VI. Chaudhuris and Other Intermediaries

  • Chaudhuris were designated zamindars responsible for revenue collection within a pargana (administrative division).
  • These chaudhuris collected revenue from other zamindars in the pargana and were entitled to a share of the land revenue collected, known as chaudhurai.
  • The position of chaudhuri also involved additional responsibilities such as acting as surety for lesser zamindars, distributing and ensuring the repayment of taqavi loans, and serving as a countercheck on qanungos (revenue officials).
  • Unlike zamindars, chaudhuris were appointed by the state and could be removed for improper functioning.
  • Other important intermediaries in the revenue collection process included the village headman (muqaddam in Northern India and patel in the Deccan) and the village accountant (patwari in Northern India and kulkarni in the Deccan).
  • The village headman was responsible for maintaining law and order in the village and collecting land revenue, while the village accountant kept records of revenue collection from individual peasants.
  • Both the muqaddam and patwari received remuneration through revenue-free land or a fixed commission from the total revenue collected.

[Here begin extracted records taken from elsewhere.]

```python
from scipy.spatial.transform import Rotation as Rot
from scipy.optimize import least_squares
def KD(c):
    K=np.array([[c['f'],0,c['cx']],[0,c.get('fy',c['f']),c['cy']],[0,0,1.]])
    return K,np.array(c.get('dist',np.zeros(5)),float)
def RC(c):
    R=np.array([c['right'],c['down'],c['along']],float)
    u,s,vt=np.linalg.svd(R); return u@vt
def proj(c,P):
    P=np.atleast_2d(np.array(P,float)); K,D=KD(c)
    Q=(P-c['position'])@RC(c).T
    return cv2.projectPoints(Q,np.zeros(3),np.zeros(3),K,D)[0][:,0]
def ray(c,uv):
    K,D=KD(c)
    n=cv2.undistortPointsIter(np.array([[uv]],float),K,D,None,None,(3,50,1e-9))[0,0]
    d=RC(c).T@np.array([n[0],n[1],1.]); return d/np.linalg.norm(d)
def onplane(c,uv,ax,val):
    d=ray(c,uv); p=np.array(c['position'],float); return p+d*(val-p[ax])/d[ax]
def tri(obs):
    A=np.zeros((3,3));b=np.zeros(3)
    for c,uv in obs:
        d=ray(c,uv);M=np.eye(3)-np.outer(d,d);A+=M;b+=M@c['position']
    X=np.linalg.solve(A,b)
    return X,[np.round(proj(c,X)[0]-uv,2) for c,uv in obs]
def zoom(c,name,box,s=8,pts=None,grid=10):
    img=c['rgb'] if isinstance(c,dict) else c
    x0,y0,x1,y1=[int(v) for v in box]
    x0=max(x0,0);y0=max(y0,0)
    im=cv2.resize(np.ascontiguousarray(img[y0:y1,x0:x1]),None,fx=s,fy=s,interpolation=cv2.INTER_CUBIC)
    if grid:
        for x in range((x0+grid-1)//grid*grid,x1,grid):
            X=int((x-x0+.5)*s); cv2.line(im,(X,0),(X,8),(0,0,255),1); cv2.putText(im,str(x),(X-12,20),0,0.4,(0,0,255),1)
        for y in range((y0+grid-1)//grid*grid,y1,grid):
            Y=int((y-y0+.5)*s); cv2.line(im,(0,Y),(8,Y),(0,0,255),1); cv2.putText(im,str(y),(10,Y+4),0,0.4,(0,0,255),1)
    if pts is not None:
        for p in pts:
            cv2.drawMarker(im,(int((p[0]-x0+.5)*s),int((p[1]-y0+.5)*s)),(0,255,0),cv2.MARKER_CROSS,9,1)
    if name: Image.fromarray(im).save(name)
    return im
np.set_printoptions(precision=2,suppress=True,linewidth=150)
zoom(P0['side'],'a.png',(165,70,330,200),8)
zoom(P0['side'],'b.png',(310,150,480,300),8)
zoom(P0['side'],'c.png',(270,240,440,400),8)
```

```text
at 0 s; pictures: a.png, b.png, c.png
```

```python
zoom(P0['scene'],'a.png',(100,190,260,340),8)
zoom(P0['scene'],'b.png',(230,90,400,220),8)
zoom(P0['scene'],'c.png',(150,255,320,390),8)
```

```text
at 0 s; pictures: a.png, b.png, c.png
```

VII. Relations Between Agrarian Classes

  • The relations between the zamindars, jagirdars, and peasants formed a tripolar relationship that served as the base of the Mughal Jagirdari system.
  • Both the zamindars and jagirdars relied on the surplus produce of the peasantry, acting as collaborators in the exploitation of the peasants.
  • The zamindar-peasant relationship was based on a balance that allowed the zamindar to exploit the surplus produce without driving away the peasants or disrupting agricultural operations.
  • On the other hand, the jagirdars, due to frequent transfers of jagirs, prioritized maximum exploitation of the peasantry, even at the cost of their desertion and unattended fields.
  • The relationship between the jagirdars and peasants often involved coercion and serf-like practices, where peasants were detained or brought back if they tried to escape.
  • Conflict and tension arose between the zamindars and jagirdars, leading to law and order issues and weakening the authority of the state.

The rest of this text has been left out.